There are parts of this story that are specific to Civics and Citizenship, and some that are shared across the humanities. First and foremost, this is a story about the predictable results of an ongoing teaching crisis, a drastically underfunded education system, and cohorts of students and teachers who have suffered through a global pandemic.
Education in the humanities is by turns ignored or used as a political football, frequently switching between these states at breakneck speed. We, as humanities educators, need to constantly defend ourselves against shortsighted accusations of irrelevancy, and advocate so hard within our schools to just get these subjects taught, whether mandated or not, in any form. When a report like ACARA’s is released in such a context, our humanities teachers are caught in the crossfire of blame games and panic-inducing headlines.

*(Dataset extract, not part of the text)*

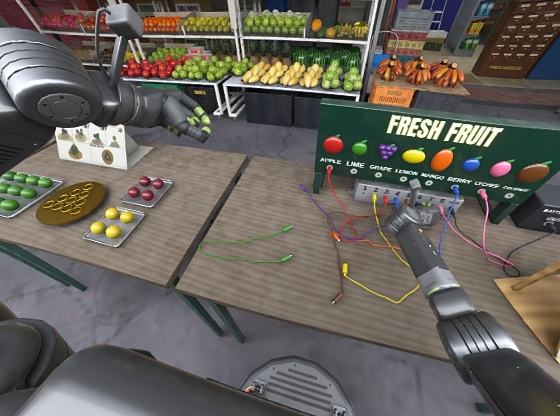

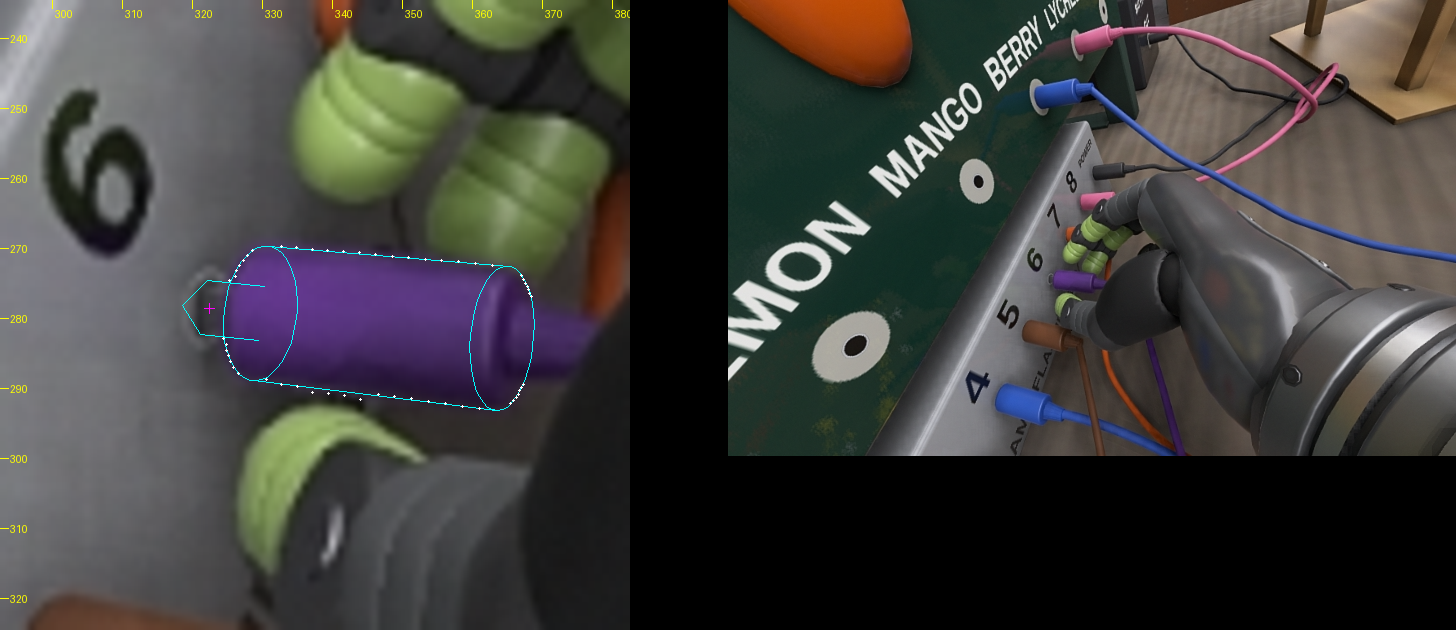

It might surprise people outside of the education sector to learn that there are no ongoing government-funded Civics and Citizenship professional learning programs in Victoria. This leaves organisations like Social Education Victoria, a small non-profit professional association for teachers, to cross-subsidise Civics and Citizenship professional learning offerings as a service to our community using returns from other areas of our work. Many of our professional learning experiences in Civics and Citizenship are developed and hosted by teachers who have invested their unpaid overtime to build expertise. We salute those teachers who are doing an amazing job.
While the ACARA report gives an indication of student achievement, the recent Joint Standing Committee on Electoral Matters (JSCEM) From Classroom to Community report provides more useful context and some insight both into the ‘why’ and the ‘where to from here’. In its foreword, this report states that:
‘There are many hard-working and passionate teachers in our schools, but they need to be better supported to deliver quality civics education through improved professional development and high-quality, nationally aligned teaching resources.’
We recommend anyone joining this conversation to have an in-depth read of this report.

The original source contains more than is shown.